Louis de Rochebrisée entra dans l'immeuble. De son cabinet, il avait marché jusqu'ici, incognito, sans voiture ni canne ouvragée. Il avait humé l'air des faubourgs, chargé de fumée et de misère, lourd de tensions nées de souffrance.

La conciergerie était entrouverte ; le froid s'y introduisait. Sophie lavait la vaisselle.

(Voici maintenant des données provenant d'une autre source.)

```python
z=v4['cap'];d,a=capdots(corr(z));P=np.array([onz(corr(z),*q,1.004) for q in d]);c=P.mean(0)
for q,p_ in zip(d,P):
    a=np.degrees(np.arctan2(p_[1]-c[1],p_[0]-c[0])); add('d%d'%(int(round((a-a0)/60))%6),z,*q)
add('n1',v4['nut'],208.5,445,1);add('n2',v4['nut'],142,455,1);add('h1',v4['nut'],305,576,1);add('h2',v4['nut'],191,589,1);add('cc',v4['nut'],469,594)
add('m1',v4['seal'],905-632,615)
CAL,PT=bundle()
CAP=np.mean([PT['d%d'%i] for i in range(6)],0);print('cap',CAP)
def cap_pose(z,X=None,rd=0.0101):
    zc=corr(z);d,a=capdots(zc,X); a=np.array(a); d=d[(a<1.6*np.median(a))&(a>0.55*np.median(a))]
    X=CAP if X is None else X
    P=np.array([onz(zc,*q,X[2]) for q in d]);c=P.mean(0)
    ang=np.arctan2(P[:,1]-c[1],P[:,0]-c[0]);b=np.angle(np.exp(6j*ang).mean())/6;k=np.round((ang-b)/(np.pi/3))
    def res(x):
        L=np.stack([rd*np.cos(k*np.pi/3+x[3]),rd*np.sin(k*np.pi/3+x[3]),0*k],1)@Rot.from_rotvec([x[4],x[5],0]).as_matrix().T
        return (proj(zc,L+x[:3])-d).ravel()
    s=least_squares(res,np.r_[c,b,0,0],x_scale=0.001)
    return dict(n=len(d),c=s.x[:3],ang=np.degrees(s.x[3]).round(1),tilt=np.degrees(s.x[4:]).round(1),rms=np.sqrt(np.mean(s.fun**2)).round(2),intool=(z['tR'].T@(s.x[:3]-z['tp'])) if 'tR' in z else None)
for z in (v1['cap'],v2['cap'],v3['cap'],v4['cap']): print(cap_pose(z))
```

Il frappa à la porte d'une main dégantée, et se glissa dans l'entrebâillement :

- Ne vous dérangez surtout pas, gente dame, je ne suis à mon grand malheur que de passage, prévint-il alors qu'elle se dirigeait pour l'accueillir.
« J'ai cru comprendre que Maria habitait en ces lieux.

Cette expression, ces habits, cette façon de parler, Sophie devina immédiatement de qui il s'agissait.

- J'aimerais savoir où elle se trouve en ce moment, demanda-t-il en pénétrant finalement.
« Elle a oublié quelque chose sur mon bureau, et je désire le lui remettre en main propre.

- Vous essayez de prétexter, Monsieur de Rochebrisée, que vous êtes là uniquement pour ça ? répliqua Sophie, espiègle.

Il sourit, amusé.

- Bien sûr que non. Je suis venu voir de mes propres yeux si elle a été capable de faire ce qu'elle m'avait annoncé, admit-il.
« Où est-elle désormais ?

- Je l'ignore ; vers l'Est ? vers le Sud... ? J'imagine qu'elle ne reviendra pas vivre entre ces murs, ou sinon occasionnellement.
« Elle est partie à la suite de votre échange ; elle n'a rien emporté... elle a même abandonné ses travaux dans la cave.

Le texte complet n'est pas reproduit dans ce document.